Pour l'opposition, cependant, ces comptes ont un piège. Puisque Madrid est le moins d'argent consacré par l'étudiant. Selon le PSOE, «Depuis 2009, les gouvernements successifs du PP utilisent la stratégie ultralibérale qui consiste en une noyade économiquement (à l'université publique) pour discréditer leur qualité et, plus tard, pour convaincre les familles de Madrid qu'il n'y a qu'une seule option universitaire , qui sont privés. Et il a donné l'exemple: « Étudier la médecine dans le public coûte 9 000 euros, mais cela se fait en privé, il y a 123 000 euros, 14 fois plus. »
Ceci est la théorie détenue par le dernier rapport de la Fondation des connaissances et développement (CYD) présentée en novembre et indique que Madrid, l'autonomie avec plus de richesse en Espagne, est également celle qui investit moins dans ses universités publiques. Les dépenses des étudiants dans ces communautés sont d'environ 5 500 euros par étudiant, ce qui est inférieur à celui de la Catalogne, mais une distance de 8 000 euros à Valence, La Rioja, Navarra et le pays basque.

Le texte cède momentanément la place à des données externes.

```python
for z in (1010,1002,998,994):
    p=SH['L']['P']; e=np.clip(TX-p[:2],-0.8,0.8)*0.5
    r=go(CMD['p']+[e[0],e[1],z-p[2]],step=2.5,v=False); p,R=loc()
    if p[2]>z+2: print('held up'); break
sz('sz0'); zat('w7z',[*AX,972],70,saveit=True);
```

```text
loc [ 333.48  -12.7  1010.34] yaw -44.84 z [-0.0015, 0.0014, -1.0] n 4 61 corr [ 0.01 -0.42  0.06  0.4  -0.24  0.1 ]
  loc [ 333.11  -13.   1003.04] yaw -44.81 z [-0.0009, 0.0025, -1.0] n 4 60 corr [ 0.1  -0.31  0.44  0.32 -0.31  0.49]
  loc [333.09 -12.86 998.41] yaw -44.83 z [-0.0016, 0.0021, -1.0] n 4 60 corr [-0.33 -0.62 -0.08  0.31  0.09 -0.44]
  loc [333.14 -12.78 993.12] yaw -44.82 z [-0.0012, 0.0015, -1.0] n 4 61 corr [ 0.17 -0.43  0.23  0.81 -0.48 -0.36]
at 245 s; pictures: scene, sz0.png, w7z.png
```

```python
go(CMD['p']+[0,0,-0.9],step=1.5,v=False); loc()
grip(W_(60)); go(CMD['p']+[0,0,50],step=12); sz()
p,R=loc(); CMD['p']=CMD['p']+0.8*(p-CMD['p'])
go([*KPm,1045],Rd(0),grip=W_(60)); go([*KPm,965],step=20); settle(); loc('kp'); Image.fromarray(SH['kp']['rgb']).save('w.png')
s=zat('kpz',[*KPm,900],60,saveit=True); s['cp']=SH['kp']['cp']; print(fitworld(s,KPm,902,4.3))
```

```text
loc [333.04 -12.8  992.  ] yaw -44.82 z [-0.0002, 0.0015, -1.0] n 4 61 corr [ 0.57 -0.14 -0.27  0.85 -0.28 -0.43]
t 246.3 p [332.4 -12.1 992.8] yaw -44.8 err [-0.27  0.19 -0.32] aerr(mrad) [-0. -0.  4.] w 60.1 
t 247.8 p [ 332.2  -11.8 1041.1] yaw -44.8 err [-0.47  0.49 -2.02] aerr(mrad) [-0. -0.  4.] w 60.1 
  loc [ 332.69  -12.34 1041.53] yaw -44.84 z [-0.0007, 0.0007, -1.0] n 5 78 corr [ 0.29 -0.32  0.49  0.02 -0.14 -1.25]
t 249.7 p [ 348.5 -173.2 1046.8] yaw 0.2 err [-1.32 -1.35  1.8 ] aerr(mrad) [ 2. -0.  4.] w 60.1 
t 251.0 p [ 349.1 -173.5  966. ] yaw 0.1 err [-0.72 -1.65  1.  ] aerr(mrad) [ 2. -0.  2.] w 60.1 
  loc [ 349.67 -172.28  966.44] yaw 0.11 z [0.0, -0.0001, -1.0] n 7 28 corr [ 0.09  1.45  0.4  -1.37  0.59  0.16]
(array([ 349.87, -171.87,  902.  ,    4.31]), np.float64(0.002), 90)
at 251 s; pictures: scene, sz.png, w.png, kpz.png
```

Le rapport CYD met également en évidence l'évolution différente entre l'université publique et privée. Au cours du cours 2022/23, 202 000 étudiants ont obtenu leur diplôme en Espagne, 10 000 plus de six ans auparavant. Cette croissance a été monopolisée par l'université privée, qui est passée de 32 000 à 41 000 intitulée 29% de plus. Le public a à peine augmenté chez un millier de diplômés au cours de cette période, jusqu'à 161 000; Mais la chose pertinente est la baisse marquée devant les temps de pré-pandémie, lorsque 172 000 diplômés de l'année académique 2019/20. À l'échelle nationale, au cours de ces six années, le nombre d'universités en Espagne reste 50, tandis que les privés ne cessent de croître avant les 41 qui sont actuellement.
Le rapport CYD comprend également une relation claire entre le niveau d'études et les travaux obtenus, ce qui affecte également l'Union. «L'étudiant qui est diplômé d'une université publique a une base de contribution annuelle de 29 006 euros, ce qui représente 3 426 euros de moins que celle privée; Ou ce qui est la même chose, ceux qui peuvent se permettre de payer un centre privé seront récompensés par un salaire de 10% plus élevé que ceux qui quittent le public, ce qui signifie prolonger le biais de revenu sur le lieu de travail », conclut l'étude.